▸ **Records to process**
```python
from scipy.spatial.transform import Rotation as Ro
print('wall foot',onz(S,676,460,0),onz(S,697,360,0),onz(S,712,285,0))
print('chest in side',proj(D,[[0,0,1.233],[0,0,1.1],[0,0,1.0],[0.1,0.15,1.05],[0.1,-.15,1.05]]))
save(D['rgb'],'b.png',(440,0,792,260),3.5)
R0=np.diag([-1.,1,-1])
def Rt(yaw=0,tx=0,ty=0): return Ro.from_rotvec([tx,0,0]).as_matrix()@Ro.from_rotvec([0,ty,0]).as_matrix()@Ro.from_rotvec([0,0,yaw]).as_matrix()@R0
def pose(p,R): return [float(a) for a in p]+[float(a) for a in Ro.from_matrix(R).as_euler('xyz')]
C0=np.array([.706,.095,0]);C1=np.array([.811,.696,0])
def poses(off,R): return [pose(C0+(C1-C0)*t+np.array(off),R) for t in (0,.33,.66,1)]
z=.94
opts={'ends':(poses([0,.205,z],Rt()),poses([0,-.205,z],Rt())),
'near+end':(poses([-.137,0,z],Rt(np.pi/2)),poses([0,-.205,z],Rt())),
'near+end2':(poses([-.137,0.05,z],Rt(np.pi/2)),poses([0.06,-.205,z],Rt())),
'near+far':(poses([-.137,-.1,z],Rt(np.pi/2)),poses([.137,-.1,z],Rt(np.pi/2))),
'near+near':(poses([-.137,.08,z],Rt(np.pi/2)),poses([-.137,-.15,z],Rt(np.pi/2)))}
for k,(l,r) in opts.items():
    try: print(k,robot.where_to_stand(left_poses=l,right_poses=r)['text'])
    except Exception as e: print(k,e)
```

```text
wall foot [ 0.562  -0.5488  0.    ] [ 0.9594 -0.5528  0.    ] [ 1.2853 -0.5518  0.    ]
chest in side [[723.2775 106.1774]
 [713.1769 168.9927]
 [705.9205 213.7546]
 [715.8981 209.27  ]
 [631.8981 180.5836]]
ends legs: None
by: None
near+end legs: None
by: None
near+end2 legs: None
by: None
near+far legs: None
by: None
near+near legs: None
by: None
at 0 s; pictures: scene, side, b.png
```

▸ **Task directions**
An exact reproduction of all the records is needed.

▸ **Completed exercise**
```python
from scipy.spatial.transform import Rotation as Ro
print('wall foot',onz(S,676,460,0),onz(S,697,360,0),onz(S,712,285,0))
print('chest in side',proj(D,[[0,0,1.233],[0,0,1.1],[0,0,1.0],[0.1,0.15,1.05],[0.1,-.15,1.05]]))
save(D['rgb'],'b.png',(440,0,792,260),3.5)
R0=np.diag([-1.,1,-1])
def Rt(yaw=0,tx=0,ty=0): return Ro.from_rotvec([tx,0,0]).as_matrix()@Ro.from_rotvec([0,ty,0]).as_matrix()@Ro.from_rotvec([0,0,yaw]).as_matrix()@R0
def pose(p,R): return [float(a) for a in p]+[float(a) for a in Ro.from_matrix(R).as_euler('xyz')]
C0=np.array([.706,.095,0]);C1=np.array([.811,.696,0])
def poses(off,R): return [pose(C0+(C1-C0)*t+np.array(off),R) for t in (0,.33,.66,1)]
z=.94
opts={'ends':(poses([0,.205,z],Rt()),poses([0,-.205,z],Rt())),
'near+end':(poses([-.137,0,z],Rt(np.pi/2)),poses([0,-.205,z],Rt())),
'near+end2':(poses([-.137,0.05,z],Rt(np.pi/2)),poses([0.06,-.205,z],Rt())),
'near+far':(poses([-.137,-.1,z],Rt(np.pi/2)),poses([.137,-.1,z],Rt(np.pi/2))),
'near+near':(poses([-.137,.08,z],Rt(np.pi/2)),poses([-.137,-.15,z],Rt(np.pi/2)))}
for k,(l,r) in opts.items():
    try: print(k,robot.where_to_stand(left_poses=l,right_poses=r)['text'])
    except Exception as e: print(k,e)
```

```text
wall foot [ 0.562  -0.5488  0.    ] [ 0.9594 -0.5528  0.    ] [ 1.2853 -0.5518  0.    ]
chest in side [[723.2775 106.1774]
 [713.1769 168.9927]
 [705.9205 213.7546]
 [715.8981 209.27  ]
 [631.8981 180.5836]]
ends legs: None
by: None
near+end legs: None
by: None
near+end2 legs: None
by: None
near+far legs: None
by: None
near+near legs: None
by: None
at 0 s; pictures: scene, side, b.png
```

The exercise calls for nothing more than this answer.